へその緒が巻き付いたことを臍帯巻絡(さいたいけんらく)と言い、首以外に手足や胴体にもおきることもあります。逆子体操はあくまでも医師の指示があった場合のみ行うようにしましょう。

治らない場合の出産方法は?

出産前までに逆子が治らない場合、経膣分娩を行う施設と帝王切開になる施設があります。現状、日本ではほとんどが帝王切開によって出産します。
■経膣分娩を行う場合
  • 赤ちゃんよりもおへそが下にある「臍帯下垂」でない
  • 前置胎盤のように胎盤の位置が問題ない
  • 妊娠36週以降で、目安の推定体重が2500g〜3500g未満
あくまでも胎児が成熟していて元気であることが重要なため、週数や体重など数字だけでは条件がクリアとなりません。また緊急帝王切開への変更となる可能性もあるため、直ぐに準備ができる施設やマンパワーも条件となります。
経膣分娩でおへそが先に出てしまったり、赤ちゃんの頭が産道の途中で引っかかったりするなど危険を伴う可能性もあるため、緊急帝王切開へ変更する同意もあります。
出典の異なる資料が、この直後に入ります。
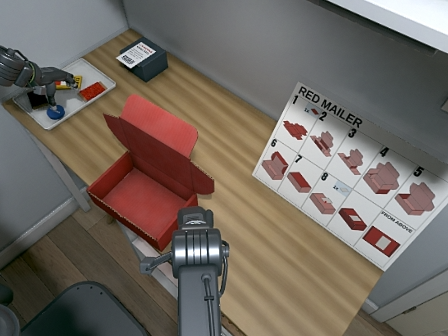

安全に赤ちゃんを出産するためにも医師と相談した上で、出産方法を決めましょう。

逆子の時の過ごし方は?

医師の指示に従い、健康で元気な赤ちゃんを産むことを考えましょう。赤ちゃんは子宮内で居心地の良い場所にいます。逆子の多くは自然に頭が下になるもの。あまり神経質にならず、普通に過ごすのが赤ちゃんとママにとって一番です。

正しい知識を踏まえた上で逆子体操を

笑顔でお腹を触る妊婦
逆子と診断されても多くの場合、妊娠後期には自然に戻ると言われています。なかなか治らず不安に感じるママもいるかもしれませんが、赤ちゃんは理由があって今の姿勢でいます。お腹の中で一番心地が良く、おさまりが良いところにいることを覚えておいてください。逆子体操は、医師の診断や指示が出てから行うことが重要です。指示が出た時は、医師や助産師に指導を受けて正しい知識と方法で行いましょう。赤ちゃんに声をかけ、ママの体調を考慮しながら、逆子体操を行ってくださいね。